The bright side — for consumers
The good thing about this climate is that there are deals to be snapped up, even at high-end restaurants. Restaurants that wouldn’t normally be caught dead issuing coupons or offering other incentives have found a low-key way to do it without sacrificing their rep.
Some companies offer “gift certificates” online. You can purchase them for as much as 50 percent off the face value of ther certificate (a $50 certificate for $25).
Others are adding services such as delivery (Marathon Grill) or take-home (Jones, London Grill). Or they’re glamming up their interiors (Tangerine, Rembrandt’s, Striped Bass).
Some are trying low-price, prix-fixe meals to bring in traffic on slow days, or promising fast service (“express lunches”) at midday (Pod, Striped Bass, Lacroix).

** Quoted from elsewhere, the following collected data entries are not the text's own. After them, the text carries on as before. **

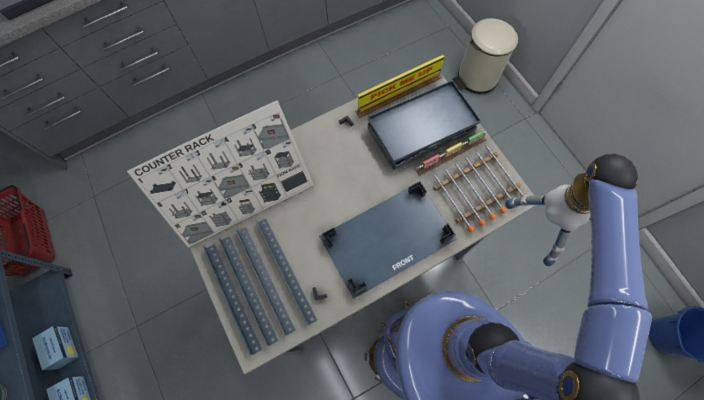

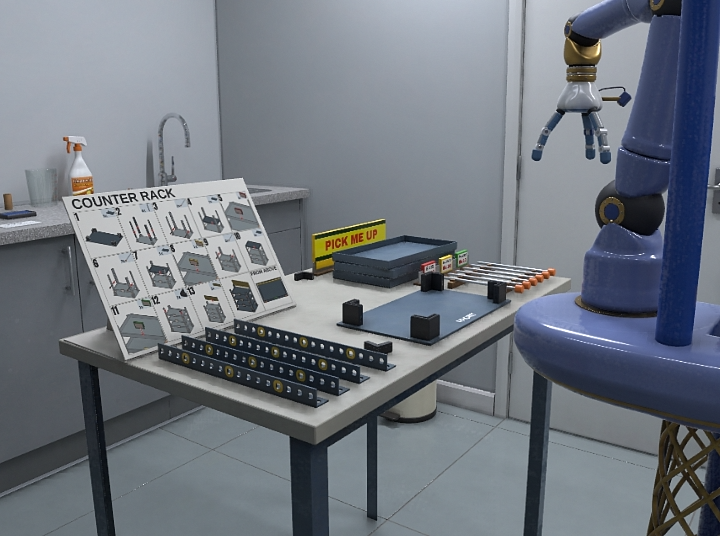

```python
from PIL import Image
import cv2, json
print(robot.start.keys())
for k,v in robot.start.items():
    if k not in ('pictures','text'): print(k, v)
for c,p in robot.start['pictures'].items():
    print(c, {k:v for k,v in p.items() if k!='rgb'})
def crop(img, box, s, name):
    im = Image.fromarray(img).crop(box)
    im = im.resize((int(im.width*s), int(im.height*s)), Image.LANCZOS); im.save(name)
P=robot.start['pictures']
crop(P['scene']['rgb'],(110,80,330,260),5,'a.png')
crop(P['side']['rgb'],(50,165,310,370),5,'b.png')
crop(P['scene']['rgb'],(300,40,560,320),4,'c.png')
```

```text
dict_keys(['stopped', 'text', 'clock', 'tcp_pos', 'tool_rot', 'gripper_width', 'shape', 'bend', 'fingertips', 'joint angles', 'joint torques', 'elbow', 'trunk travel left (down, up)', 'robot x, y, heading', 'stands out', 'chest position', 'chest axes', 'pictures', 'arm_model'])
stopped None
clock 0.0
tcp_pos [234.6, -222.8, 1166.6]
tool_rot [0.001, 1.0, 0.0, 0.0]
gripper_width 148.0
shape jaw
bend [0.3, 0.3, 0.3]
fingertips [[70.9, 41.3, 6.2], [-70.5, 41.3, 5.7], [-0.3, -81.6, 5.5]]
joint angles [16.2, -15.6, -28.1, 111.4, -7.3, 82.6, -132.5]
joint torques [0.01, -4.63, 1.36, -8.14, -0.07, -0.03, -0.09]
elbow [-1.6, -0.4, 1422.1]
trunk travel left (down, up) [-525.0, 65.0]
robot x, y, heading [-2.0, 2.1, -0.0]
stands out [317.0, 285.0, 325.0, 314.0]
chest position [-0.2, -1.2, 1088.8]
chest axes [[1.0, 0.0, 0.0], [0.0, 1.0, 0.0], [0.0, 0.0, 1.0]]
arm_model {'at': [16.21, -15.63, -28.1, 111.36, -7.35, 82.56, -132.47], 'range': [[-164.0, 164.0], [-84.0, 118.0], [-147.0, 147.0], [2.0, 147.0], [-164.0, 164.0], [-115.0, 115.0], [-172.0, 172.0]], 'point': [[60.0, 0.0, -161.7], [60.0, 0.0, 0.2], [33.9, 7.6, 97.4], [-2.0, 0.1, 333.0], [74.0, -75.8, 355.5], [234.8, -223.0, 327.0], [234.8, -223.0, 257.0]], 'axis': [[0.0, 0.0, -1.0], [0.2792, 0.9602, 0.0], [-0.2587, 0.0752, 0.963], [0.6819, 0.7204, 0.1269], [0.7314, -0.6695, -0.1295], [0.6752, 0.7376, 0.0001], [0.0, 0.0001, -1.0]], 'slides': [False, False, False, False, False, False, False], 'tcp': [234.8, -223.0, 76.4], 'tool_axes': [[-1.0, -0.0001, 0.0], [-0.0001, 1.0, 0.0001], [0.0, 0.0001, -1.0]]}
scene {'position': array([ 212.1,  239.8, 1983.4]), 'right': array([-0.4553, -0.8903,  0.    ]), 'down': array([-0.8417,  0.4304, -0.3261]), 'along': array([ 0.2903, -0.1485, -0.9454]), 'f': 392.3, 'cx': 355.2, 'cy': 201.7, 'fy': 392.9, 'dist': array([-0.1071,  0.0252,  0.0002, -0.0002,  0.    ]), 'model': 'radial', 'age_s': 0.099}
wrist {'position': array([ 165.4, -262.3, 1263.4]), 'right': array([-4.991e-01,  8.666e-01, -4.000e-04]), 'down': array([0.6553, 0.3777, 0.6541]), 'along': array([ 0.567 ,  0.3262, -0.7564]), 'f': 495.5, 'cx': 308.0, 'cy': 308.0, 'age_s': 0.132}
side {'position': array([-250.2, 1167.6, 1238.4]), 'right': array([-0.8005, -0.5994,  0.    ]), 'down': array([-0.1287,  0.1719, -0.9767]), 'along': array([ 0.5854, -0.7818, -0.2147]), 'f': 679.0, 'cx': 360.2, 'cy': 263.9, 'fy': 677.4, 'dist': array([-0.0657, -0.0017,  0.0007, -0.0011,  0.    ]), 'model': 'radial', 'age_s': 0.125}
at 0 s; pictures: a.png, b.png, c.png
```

At Sansom Street, chef-owner Neff (who once had to close a restaurant) said he’s been pretty lucky in that his prices are moderate and the menu is well-known and liked by his customers.
“But I still always have the attitude that I’m scared,” he said. “Because I read the trade magazines and you see the births and deaths every month. Nobody’s safe. Nobody’s above everything. That drives me a little bit.”
If all else fails, there’s always clowns.